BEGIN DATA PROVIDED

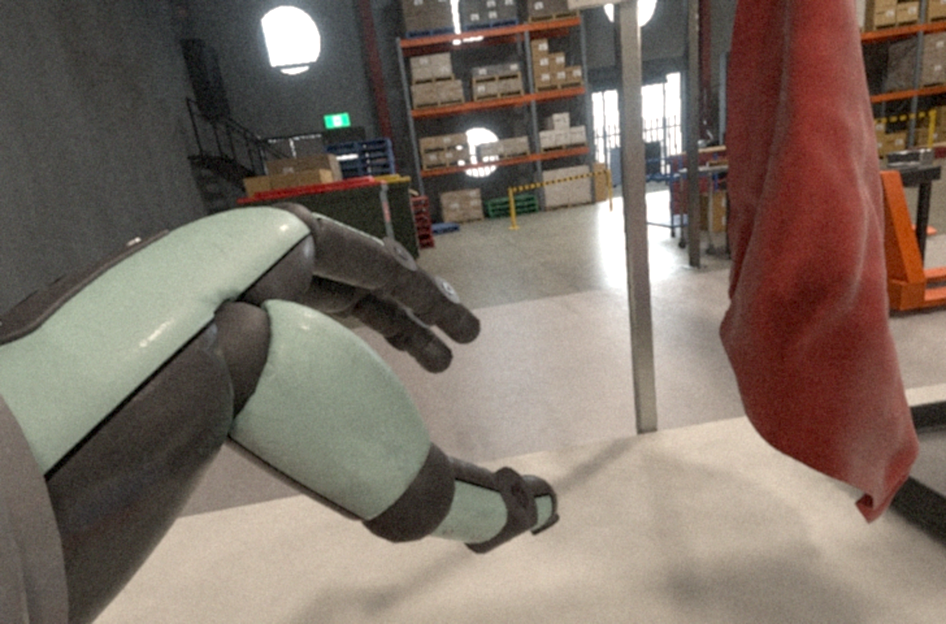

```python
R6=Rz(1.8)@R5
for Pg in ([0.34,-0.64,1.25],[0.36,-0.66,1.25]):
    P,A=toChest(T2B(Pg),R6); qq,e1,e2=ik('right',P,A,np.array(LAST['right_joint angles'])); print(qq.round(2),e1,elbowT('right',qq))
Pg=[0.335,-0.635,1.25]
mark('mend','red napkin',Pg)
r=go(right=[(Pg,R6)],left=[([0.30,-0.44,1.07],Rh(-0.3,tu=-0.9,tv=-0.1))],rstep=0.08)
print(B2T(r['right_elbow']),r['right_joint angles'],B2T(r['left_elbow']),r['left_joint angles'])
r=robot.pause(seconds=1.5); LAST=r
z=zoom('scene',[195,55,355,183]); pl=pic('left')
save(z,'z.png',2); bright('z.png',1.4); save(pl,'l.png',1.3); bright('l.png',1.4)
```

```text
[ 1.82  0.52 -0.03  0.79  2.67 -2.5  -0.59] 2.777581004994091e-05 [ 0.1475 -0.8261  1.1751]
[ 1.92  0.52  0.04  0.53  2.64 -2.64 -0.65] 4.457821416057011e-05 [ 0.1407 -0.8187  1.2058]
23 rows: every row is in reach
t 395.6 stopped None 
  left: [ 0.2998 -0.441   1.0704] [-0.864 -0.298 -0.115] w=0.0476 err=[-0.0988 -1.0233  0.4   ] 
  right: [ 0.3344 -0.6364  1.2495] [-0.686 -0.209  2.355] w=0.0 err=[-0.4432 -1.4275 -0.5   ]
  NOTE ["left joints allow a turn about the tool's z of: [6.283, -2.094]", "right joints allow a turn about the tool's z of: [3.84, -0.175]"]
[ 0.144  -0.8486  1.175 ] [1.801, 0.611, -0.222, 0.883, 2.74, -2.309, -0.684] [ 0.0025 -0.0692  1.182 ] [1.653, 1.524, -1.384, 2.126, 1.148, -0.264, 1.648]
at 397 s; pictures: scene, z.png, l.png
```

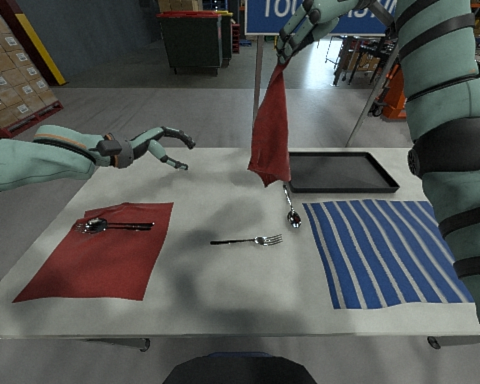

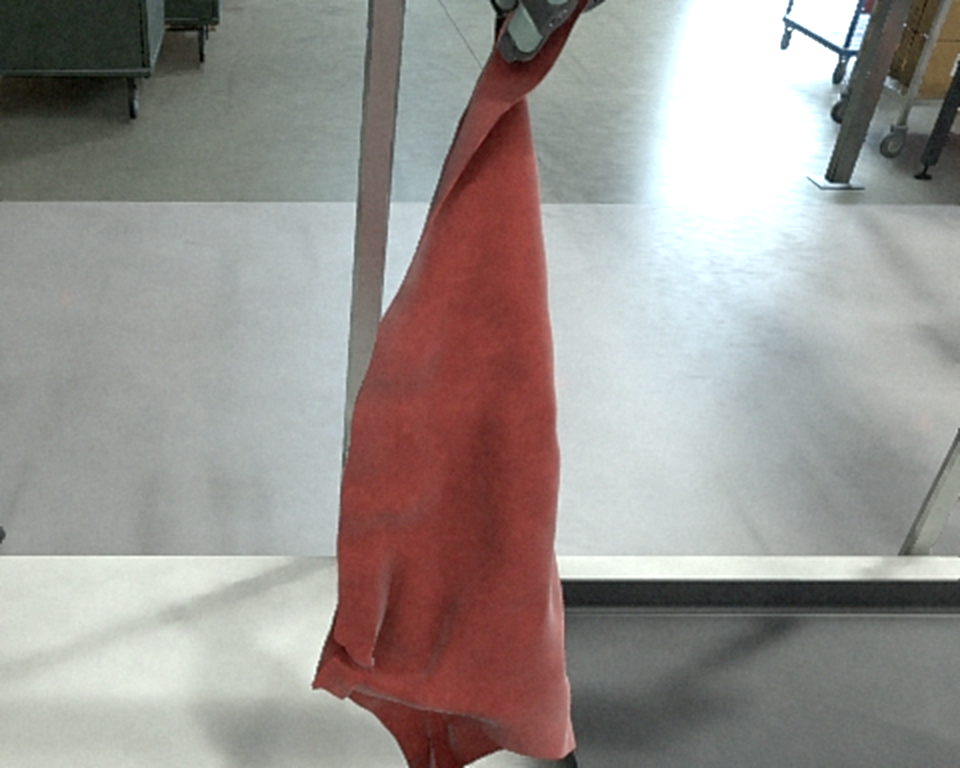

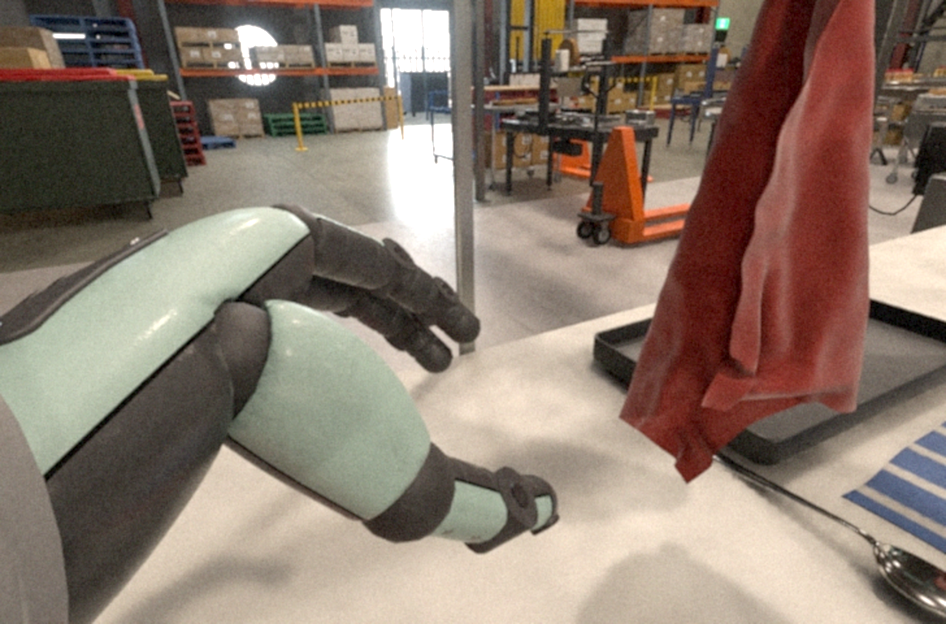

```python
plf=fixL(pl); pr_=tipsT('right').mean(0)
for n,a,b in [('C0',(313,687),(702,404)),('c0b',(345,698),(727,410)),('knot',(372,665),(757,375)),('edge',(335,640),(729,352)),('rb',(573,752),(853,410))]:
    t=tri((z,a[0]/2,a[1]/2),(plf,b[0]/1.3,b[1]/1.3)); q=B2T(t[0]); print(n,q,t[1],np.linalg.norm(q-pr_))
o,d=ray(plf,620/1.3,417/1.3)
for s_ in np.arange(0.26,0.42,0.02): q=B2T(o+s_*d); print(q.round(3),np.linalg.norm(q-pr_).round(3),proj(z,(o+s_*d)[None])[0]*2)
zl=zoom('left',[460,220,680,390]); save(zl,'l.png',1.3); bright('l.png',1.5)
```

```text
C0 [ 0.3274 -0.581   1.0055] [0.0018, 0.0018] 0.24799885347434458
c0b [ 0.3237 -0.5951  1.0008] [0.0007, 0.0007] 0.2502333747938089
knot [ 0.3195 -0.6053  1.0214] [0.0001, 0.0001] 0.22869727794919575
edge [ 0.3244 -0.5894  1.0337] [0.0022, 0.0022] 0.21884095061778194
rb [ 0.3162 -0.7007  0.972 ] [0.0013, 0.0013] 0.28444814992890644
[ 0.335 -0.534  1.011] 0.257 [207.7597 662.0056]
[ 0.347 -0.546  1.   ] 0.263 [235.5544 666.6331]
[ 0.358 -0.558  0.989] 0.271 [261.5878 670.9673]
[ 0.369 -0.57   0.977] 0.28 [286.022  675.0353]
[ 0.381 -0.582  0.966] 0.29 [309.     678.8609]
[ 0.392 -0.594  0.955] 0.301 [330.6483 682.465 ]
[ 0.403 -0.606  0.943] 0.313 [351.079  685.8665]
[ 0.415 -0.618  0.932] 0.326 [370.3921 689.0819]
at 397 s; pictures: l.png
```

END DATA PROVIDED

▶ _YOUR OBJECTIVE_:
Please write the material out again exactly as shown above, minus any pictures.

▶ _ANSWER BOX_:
```python
R6=Rz(1.8)@R5
for Pg in ([0.34,-0.64,1.25],[0.36,-0.66,1.25]):
    P,A=toChest(T2B(Pg),R6); qq,e1,e2=ik('right',P,A,np.array(LAST['right_joint angles'])); print(qq.round(2),e1,elbowT('right',qq))
Pg=[0.335,-0.635,1.25]
mark('mend','red napkin',Pg)
r=go(right=[(Pg,R6)],left=[([0.30,-0.44,1.07],Rh(-0.3,tu=-0.9,tv=-0.1))],rstep=0.08)
print(B2T(r['right_elbow']),r['right_joint angles'],B2T(r['left_elbow']),r['left_joint angles'])
r=robot.pause(seconds=1.5); LAST=r
z=zoom('scene',[195,55,355,183]); pl=pic('left')
save(z,'z.png',2); bright('z.png',1.4); save(pl,'l.png',1.3); bright('l.png',1.4)
```

```text
[ 1.82  0.52 -0.03  0.79  2.67 -2.5  -0.59] 2.777581004994091e-05 [ 0.1475 -0.8261  1.1751]
[ 1.92  0.52  0.04  0.53  2.64 -2.64 -0.65] 4.457821416057011e-05 [ 0.1407 -0.8187  1.2058]
23 rows: every row is in reach
t 395.6 stopped None 
  left: [ 0.2998 -0.441   1.0704] [-0.864 -0.298 -0.115] w=0.0476 err=[-0.0988 -1.0233  0.4   ] 
  right: [ 0.3344 -0.6364  1.2495] [-0.686 -0.209  2.355] w=0.0 err=[-0.4432 -1.4275 -0.5   ]
  NOTE ["left joints allow a turn about the tool's z of: [6.283, -2.094]", "right joints allow a turn about the tool's z of: [3.84, -0.175]"]
[ 0.144  -0.8486  1.175 ] [1.801, 0.611, -0.222, 0.883, 2.74, -2.309, -0.684] [ 0.0025 -0.0692  1.182 ] [1.653, 1.524, -1.384, 2.126, 1.148, -0.264, 1.648]
at 397 s; pictures: scene, z.png, l.png
```




```python
plf=fixL(pl); pr_=tipsT('right').mean(0)
for n,a,b in [('C0',(313,687),(702,404)),('c0b',(345,698),(727,410)),('knot',(372,665),(757,375)),('edge',(335,640),(729,352)),('rb',(573,752),(853,410))]:
    t=tri((z,a[0]/2,a[1]/2),(plf,b[0]/1.3,b[1]/1.3)); q=B2T(t[0]); print(n,q,t[1],np.linalg.norm(q-pr_))
o,d=ray(plf,620/1.3,417/1.3)
for s_ in np.arange(0.26,0.42,0.02): q=B2T(o+s_*d); print(q.round(3),np.linalg.norm(q-pr_).round(3),proj(z,(o+s_*d)[None])[0]*2)
zl=zoom('left',[460,220,680,390]); save(zl,'l.png',1.3); bright('l.png',1.5)
```

```text
C0 [ 0.3274 -0.581   1.0055] [0.0018, 0.0018] 0.24799885347434458
c0b [ 0.3237 -0.5951  1.0008] [0.0007, 0.0007] 0.2502333747938089
knot [ 0.3195 -0.6053  1.0214] [0.0001, 0.0001] 0.22869727794919575
edge [ 0.3244 -0.5894  1.0337] [0.0022, 0.0022] 0.21884095061778194
rb [ 0.3162 -0.7007  0.972 ] [0.0013, 0.0013] 0.28444814992890644
[ 0.335 -0.534  1.011] 0.257 [207.7597 662.0056]
[ 0.347 -0.546  1.   ] 0.263 [235.5544 666.6331]
[ 0.358 -0.558  0.989] 0.271 [261.5878 670.9673]
[ 0.369 -0.57   0.977] 0.28 [286.022  675.0353]
[ 0.381 -0.582  0.966] 0.29 [309.     678.8609]
[ 0.392 -0.594  0.955] 0.301 [330.6483 682.465 ]
[ 0.403 -0.606  0.943] 0.313 [351.079  685.8665]
[ 0.415 -0.618  0.932] 0.326 [370.3921 689.0819]
at 397 s; pictures: l.png
```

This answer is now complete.